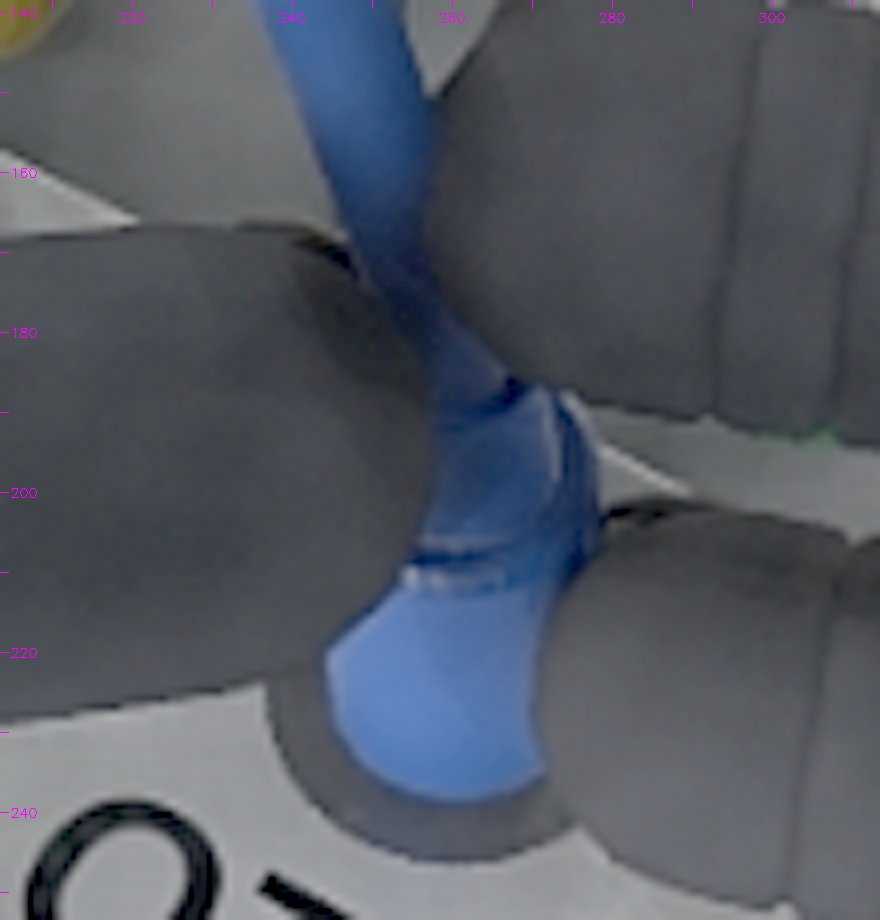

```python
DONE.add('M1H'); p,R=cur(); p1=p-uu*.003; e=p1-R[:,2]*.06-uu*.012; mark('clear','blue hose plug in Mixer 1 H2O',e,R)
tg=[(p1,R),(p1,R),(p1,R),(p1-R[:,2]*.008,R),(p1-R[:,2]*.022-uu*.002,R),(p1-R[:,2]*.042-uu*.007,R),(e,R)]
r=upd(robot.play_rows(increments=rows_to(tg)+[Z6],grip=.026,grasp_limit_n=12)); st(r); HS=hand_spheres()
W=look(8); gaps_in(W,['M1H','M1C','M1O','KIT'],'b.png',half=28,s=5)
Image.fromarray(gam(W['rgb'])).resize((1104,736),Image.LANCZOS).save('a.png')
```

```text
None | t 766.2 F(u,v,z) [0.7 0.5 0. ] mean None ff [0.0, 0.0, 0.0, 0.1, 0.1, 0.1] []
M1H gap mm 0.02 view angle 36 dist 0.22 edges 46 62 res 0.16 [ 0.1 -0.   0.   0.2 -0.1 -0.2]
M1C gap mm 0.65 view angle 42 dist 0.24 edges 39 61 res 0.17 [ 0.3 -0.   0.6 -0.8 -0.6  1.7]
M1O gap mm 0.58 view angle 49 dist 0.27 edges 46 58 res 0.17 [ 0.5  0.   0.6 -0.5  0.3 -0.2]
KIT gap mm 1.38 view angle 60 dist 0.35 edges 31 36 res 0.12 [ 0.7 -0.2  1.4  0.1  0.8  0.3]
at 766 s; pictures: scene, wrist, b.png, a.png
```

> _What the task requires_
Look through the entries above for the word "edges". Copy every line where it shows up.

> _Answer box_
M1H gap mm 0.02 view angle 36 dist 0.22 edges 46 62 res 0.16 [ 0.1 -0.   0.   0.2 -0.1 -0.2]
M1C gap mm 0.65 view angle 42 dist 0.24 edges 39 61 res 0.17 [ 0.3 -0.   0.6 -0.8 -0.6  1.7]
M1O gap mm 0.58 view angle 49 dist 0.27 edges 46 58 res 0.17 [ 0.5  0.   0.6 -0.5  0.3 -0.2]
KIT gap mm 1.38 view angle 60 dist 0.35 edges 31 36 res 0.12 [ 0.7 -0.2  1.4  0.1  0.8  0.3]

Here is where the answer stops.